People born during a famine in China have an increased risk of schizophrenia, consistent with previous research suggesting a link between fetal nutritional deficiency and schizophrenia, according to a study in the August 3 issue of JAMA: The Journal of the American Medical Association, a theme issue on violence and human rights.
Schizophrenia is a common form of severe mental illness characterized by thought disorder, hallucinations, and delusions, as well a as deterioration of social functioning and social withdrawal, according to background information in the article. It is distributed worldwide with a lifetime risk of approximately 1 percent. Schizophrenia is increasingly viewed as a neurodevelopmental disorder with environmental influences during early brain development modifying risk of schizophrenia. These influences, none of which are yet firmly established, include fetal nutritional deficiency. A previous study found that there was twice the risk of schizophrenia among children conceived during a food shortage in Holland in 1944-1945. However, the number of cases in this study was small, and the findings were only modestly statistically significant.
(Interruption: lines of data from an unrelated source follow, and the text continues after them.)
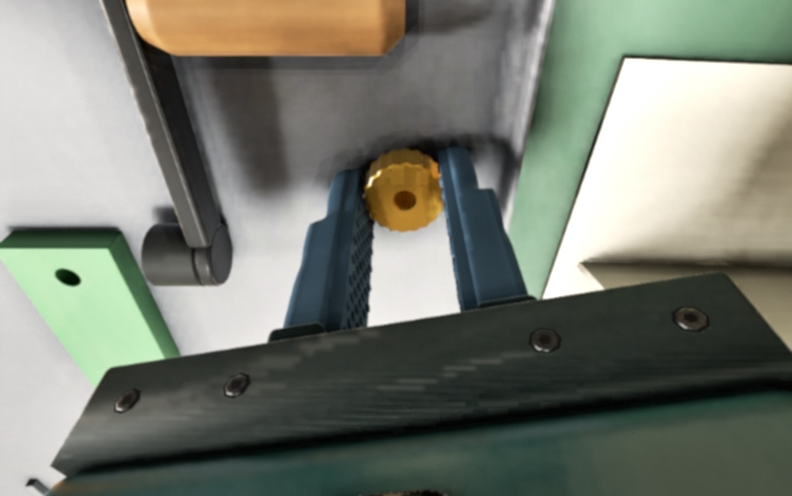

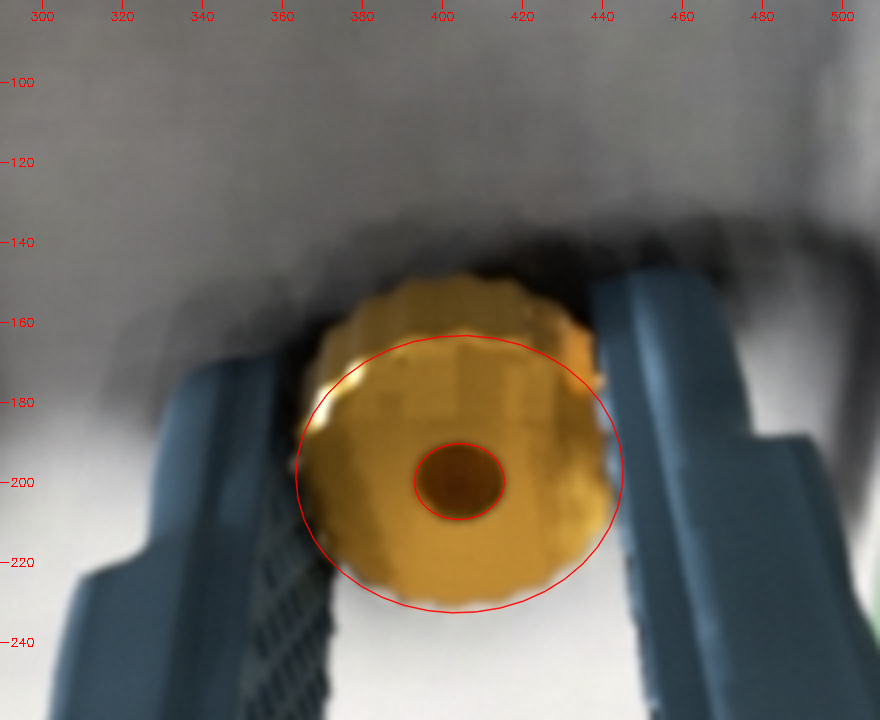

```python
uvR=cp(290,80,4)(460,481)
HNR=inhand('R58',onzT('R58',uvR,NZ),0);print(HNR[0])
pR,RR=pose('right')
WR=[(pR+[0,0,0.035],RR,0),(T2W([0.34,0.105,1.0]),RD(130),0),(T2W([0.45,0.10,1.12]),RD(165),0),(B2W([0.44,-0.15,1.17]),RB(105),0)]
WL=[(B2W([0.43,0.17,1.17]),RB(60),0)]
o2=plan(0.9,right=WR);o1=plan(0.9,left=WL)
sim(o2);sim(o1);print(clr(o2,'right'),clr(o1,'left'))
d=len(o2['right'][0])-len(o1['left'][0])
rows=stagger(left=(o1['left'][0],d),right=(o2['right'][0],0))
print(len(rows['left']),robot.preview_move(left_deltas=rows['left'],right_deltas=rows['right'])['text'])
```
David St. Clair, M.D., Ph.D., of Shanghai Jiao Tong University, Shanghai, China, and colleagues conducted a study to test the hypothesis that prenatal exposure to famine would increase the rate of schizophrenia in adult life by examining people who lived through a massive famine in China from 1959-1961. The risk of schizophrenia was examined in the Wuhu region of Anhui, one of the most affected provinces. Rates were compared among those born before, during, and after the famine years. All psychiatric case records for the years 1971 through 2001 were examined, and clinical and sociodemographic information on patients with schizophrenia was extracted by researchers.